How to lower blood pressure

How to Lower Blood Pressure

Lowering blood pressure is actually easier than you might think, and the solution doesn’t always require medication. 90% of blood pressure is what we call idiopathic. In other words, there isn’t a primary cause, but it is something that is directly related to what we eat and the way we live. Here are my top three ways to lower your blood pressure.

Exercising to lower blood pressure

If you aren’t regularly exercising, you need to start. Exercising is not only the best medicine for your heart health, brain health or just generally reducing inflammation, but it actually lowers blood pressure quit effectively. Although this may not seem intuitive, when you are exercising you obviously get your heart rate and blood pressure up. 

When you are on the treadmill, running, swimming or whatever activity you are doing is finished your blood pressure and heart rate come down and stay down for close to 24 hours. You can imagine how regular exercise can actually be better than or the same as a medication to lower your blood pressure. This is one of the first things you should be doing. 

If you aren’t active already, remember to start low and go up slow. Ask your doctor what activities are right for you. Often times just starting to go for a walk is a great first step.

Know what you are eating

Another way to lower blood pressure is to look at what we eat. The Standard American Diet (SAD) is very high in processed foods. Actually, over 64% is processed foods. Most of this processed food is “Frankenfood” like substances which I like to call them, are really high in sugar and salt. This excess sodium is a big contributor to high blood pressure in most people. 

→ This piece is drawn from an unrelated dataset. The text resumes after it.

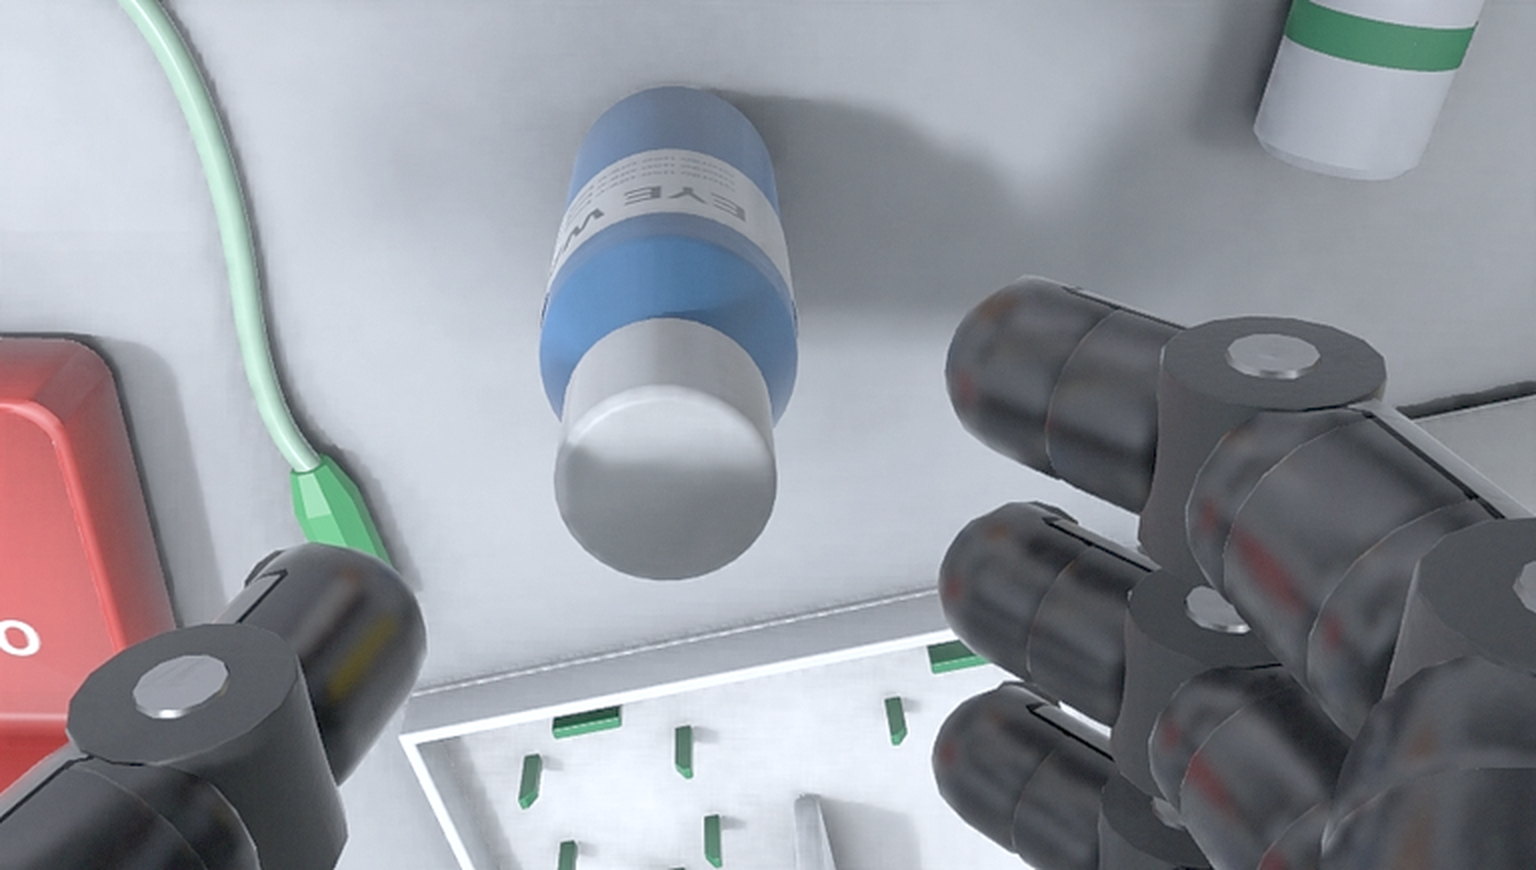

Not everybody who has high blood pressure is impacted by salt intake, but most people are salt sensitive. Looking at the amount of salt that we take is important. Just to get an idea of it the Standard American Diet (SAD) average is 3,400 milligrams a day of salt intake which is way too much. You want to keep your salt intake to less than a teaspoon full which is about 2,300 milligrams per day. 

Avoiding processed foods and prepackaged foods which are higher in sodium as much as possible, learn to read labels to watch your salt intake.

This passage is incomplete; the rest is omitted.